君との恋は面倒すぎる

 時は過ぎ、桜の花びらが散る頃の春休み明け。

 いよいよ2年生が始まる。今日はクラス替えの緊張感もあり、紗月と時間を合わせて一緒に登校した。


「離れたくないよ、紗月~…」

「離れてもいつでも会えるよ」

「そういう問題じゃ!」


 そう言いあいながらも、学校が見えてきて、いよいよ私の運命が決まると緊張してくる。

 紗月とはもちろん、蒼空くんとも同じクラスになりたい。

 今年は修学旅行もあるし、学生生活を満喫するのに1番大切な学年な気がする。修学旅行でクラス分かれてしまうのは寂しい。

 お願いします、神様…!と願い、教室の方向まで向かった。





𓂃꙳⋆






 2年になってからのクラス表は廊下に大きく張り出されている。紗月と一緒に眺めていると、紗月が隣で「あ、あった」と呟いていた。
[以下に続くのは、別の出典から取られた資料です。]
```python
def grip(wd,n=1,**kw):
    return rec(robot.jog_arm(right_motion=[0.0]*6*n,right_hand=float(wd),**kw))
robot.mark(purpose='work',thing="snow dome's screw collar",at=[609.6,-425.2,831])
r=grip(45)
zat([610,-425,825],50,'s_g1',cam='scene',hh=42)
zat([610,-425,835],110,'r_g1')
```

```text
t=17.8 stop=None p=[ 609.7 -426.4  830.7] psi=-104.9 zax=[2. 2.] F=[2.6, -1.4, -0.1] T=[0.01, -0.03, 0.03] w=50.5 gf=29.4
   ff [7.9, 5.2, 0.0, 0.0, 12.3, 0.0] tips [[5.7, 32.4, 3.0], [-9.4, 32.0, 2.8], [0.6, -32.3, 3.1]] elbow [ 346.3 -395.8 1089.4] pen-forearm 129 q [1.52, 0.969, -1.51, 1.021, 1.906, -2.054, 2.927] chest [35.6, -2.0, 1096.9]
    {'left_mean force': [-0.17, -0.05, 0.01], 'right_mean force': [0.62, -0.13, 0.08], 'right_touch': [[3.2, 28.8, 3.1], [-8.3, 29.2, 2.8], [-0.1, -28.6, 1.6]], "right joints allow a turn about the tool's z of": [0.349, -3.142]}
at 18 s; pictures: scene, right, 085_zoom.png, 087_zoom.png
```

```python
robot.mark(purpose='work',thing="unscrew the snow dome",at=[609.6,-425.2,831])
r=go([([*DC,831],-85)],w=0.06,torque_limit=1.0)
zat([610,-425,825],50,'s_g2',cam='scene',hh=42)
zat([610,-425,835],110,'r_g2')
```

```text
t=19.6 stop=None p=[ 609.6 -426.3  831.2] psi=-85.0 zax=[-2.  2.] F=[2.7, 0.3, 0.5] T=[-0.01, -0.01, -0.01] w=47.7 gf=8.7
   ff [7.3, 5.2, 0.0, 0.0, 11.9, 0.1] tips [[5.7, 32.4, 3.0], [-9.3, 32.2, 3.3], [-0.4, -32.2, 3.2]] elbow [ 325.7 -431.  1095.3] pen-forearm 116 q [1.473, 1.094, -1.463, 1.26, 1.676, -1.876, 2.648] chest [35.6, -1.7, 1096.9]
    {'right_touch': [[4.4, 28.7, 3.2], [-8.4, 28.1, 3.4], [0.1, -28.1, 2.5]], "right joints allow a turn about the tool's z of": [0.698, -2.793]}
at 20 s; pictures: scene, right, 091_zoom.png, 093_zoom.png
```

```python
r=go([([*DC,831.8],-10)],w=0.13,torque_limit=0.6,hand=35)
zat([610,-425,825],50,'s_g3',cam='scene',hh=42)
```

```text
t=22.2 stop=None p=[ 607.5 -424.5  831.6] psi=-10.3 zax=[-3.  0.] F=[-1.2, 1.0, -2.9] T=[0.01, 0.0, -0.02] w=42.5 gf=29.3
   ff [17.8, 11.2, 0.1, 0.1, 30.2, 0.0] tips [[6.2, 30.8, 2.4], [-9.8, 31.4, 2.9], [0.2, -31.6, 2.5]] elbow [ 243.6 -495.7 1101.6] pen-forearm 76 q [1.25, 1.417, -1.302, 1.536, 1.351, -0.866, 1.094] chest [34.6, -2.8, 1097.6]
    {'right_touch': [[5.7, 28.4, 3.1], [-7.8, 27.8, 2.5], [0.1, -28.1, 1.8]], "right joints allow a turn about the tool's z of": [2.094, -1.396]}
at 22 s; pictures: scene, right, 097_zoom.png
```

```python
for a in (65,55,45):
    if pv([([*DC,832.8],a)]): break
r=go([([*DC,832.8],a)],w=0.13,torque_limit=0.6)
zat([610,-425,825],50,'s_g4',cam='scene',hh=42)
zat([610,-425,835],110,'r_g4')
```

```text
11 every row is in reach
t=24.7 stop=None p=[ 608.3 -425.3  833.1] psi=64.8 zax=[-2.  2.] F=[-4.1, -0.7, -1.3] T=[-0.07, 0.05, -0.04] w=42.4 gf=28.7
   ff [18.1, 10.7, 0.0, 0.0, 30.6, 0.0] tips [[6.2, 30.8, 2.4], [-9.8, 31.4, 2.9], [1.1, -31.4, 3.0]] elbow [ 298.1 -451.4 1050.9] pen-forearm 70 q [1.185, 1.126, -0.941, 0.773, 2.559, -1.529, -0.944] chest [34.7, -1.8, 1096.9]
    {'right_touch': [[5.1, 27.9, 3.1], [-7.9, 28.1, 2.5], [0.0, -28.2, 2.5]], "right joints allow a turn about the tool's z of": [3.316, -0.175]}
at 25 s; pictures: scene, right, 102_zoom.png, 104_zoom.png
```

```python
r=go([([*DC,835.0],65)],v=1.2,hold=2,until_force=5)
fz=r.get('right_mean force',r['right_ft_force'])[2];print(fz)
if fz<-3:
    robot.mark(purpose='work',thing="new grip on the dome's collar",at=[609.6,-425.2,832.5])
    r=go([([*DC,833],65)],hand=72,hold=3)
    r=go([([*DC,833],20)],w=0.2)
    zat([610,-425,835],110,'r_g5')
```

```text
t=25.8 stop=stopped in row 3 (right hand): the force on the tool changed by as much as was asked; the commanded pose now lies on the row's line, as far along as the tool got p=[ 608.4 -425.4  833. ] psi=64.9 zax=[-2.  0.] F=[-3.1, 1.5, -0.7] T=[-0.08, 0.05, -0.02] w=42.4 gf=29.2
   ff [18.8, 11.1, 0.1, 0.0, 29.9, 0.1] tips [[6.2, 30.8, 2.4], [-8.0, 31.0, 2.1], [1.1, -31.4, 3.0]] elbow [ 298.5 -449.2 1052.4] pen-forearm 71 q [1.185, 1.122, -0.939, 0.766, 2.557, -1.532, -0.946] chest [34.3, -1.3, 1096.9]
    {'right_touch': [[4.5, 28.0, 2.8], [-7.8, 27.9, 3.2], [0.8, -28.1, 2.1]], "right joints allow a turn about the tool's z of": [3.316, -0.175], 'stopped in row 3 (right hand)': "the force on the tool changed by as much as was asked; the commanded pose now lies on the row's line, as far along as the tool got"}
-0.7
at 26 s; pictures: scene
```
 紗月のクラスを見ても、私の名前は表記されていない。


「え!私の名前は!?」

「無いね」


 ここで紗月と離れた事が確定。もう既に絶望的。


「何この世の終わりみたいな顔してんのさ」

「紗月がいない2年の教室なんて行きたくない…」


 紗月の他に仲の良い女子なんていないからどうしたら良いかわからない。それに2年は紗月と一緒に行事を過ごす機会が少なくなると思うと凄く寂しい。

 常に2人で過ごしてきたのに、思い出の量が既に半減してしまう気がした。


「あ、日和名前あったよ」


 そう言われて紗月の指差す方向を見た。